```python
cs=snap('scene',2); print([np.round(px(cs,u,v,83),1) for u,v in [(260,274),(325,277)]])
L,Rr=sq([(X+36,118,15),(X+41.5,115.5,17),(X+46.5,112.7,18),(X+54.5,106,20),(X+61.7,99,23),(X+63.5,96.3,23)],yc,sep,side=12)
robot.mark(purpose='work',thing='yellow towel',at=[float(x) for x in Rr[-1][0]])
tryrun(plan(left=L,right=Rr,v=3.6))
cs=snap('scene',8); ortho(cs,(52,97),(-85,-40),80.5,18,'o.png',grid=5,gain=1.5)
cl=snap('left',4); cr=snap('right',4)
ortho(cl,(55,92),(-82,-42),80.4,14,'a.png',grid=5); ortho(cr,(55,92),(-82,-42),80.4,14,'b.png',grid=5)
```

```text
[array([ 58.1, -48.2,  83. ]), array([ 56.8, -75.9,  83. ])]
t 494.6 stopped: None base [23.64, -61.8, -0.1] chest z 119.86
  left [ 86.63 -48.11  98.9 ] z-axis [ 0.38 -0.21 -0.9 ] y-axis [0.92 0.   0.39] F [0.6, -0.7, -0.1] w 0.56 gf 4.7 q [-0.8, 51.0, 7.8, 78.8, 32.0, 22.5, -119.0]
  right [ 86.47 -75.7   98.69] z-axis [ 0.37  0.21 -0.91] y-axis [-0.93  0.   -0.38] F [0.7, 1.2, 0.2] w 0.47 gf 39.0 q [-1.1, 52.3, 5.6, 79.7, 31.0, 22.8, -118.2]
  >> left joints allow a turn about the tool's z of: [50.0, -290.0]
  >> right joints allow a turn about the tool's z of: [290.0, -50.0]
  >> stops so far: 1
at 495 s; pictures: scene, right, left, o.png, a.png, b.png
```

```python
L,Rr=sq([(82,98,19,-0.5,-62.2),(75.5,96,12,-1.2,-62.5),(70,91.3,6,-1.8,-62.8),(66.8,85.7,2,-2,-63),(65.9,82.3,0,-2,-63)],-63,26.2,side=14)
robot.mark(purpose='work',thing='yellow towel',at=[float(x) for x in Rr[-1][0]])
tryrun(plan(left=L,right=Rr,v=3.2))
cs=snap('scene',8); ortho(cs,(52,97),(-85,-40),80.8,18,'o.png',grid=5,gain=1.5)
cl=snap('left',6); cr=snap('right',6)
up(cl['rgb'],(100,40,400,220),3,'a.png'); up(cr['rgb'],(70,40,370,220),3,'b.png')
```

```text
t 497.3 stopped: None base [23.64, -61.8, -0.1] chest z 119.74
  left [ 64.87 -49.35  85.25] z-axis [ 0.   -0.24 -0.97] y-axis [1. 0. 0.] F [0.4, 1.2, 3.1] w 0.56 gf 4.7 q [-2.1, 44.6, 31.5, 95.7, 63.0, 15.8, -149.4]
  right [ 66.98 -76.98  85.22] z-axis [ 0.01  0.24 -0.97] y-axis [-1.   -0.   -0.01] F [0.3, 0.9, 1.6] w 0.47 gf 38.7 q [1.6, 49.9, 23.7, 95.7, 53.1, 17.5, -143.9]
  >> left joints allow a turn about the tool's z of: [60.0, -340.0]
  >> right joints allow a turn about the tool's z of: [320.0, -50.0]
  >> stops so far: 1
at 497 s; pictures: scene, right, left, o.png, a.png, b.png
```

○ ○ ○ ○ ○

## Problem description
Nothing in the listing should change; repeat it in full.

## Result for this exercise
```python
cs=snap('scene',2); print([np.round(px(cs,u,v,83),1) for u,v in [(260,274),(325,277)]])
L,Rr=sq([(X+36,118,15),(X+41.5,115.5,17),(X+46.5,112.7,18),(X+54.5,106,20),(X+61.7,99,23),(X+63.5,96.3,23)],yc,sep,side=12)
robot.mark(purpose='work',thing='yellow towel',at=[float(x) for x in Rr[-1][0]])
tryrun(plan(left=L,right=Rr,v=3.6))
cs=snap('scene',8); ortho(cs,(52,97),(-85,-40),80.5,18,'o.png',grid=5,gain=1.5)
cl=snap('left',4); cr=snap('right',4)
ortho(cl,(55,92),(-82,-42),80.4,14,'a.png',grid=5); ortho(cr,(55,92),(-82,-42),80.4,14,'b.png',grid=5)
```

```text
[array([ 58.1, -48.2,  83. ]), array([ 56.8, -75.9,  83. ])]
t 494.6 stopped: None base [23.64, -61.8, -0.1] chest z 119.86
  left [ 86.63 -48.11  98.9 ] z-axis [ 0.38 -0.21 -0.9 ] y-axis [0.92 0.   0.39] F [0.6, -0.7, -0.1] w 0.56 gf 4.7 q [-0.8, 51.0, 7.8, 78.8, 32.0, 22.5, -119.0]
  right [ 86.47 -75.7   98.69] z-axis [ 0.37  0.21 -0.91] y-axis [-0.93  0.   -0.38] F [0.7, 1.2, 0.2] w 0.47 gf 39.0 q [-1.1, 52.3, 5.6, 79.7, 31.0, 22.8, -118.2]
  >> left joints allow a turn about the tool's z of: [50.0, -290.0]
  >> right joints allow a turn about the tool's z of: [290.0, -50.0]
  >> stops so far: 1
at 495 s; pictures: scene, right, left, o.png, a.png, b.png
```

```python
L,Rr=sq([(82,98,19,-0.5,-62.2),(75.5,96,12,-1.2,-62.5),(70,91.3,6,-1.8,-62.8),(66.8,85.7,2,-2,-63),(65.9,82.3,0,-2,-63)],-63,26.2,side=14)
robot.mark(purpose='work',thing='yellow towel',at=[float(x) for x in Rr[-1][0]])
tryrun(plan(left=L,right=Rr,v=3.2))
cs=snap('scene',8); ortho(cs,(52,97),(-85,-40),80.8,18,'o.png',grid=5,gain=1.5)
cl=snap('left',6); cr=snap('right',6)
up(cl['rgb'],(100,40,400,220),3,'a.png'); up(cr['rgb'],(70,40,370,220),3,'b.png')
```

```text
t 497.3 stopped: None base [23.64, -61.8, -0.1] chest z 119.74
  left [ 64.87 -49.35  85.25] z-axis [ 0.   -0.24 -0.97] y-axis [1. 0. 0.] F [0.4, 1.2, 3.1] w 0.56 gf 4.7 q [-2.1, 44.6, 31.5, 95.7, 63.0, 15.8, -149.4]
  right [ 66.98 -76.98  85.22] z-axis [ 0.01  0.24 -0.97] y-axis [-1.   -0.   -0.01] F [0.3, 0.9, 1.6] w 0.47 gf 38.7 q [1.6, 49.9, 23.7, 95.7, 53.1, 17.5, -143.9]
  >> left joints allow a turn about the tool's z of: [60.0, -340.0]
  >> right joints allow a turn about the tool's z of: [320.0, -50.0]
  >> stops so far: 1
at 497 s; pictures: scene, right, left, o.png, a.png, b.png
```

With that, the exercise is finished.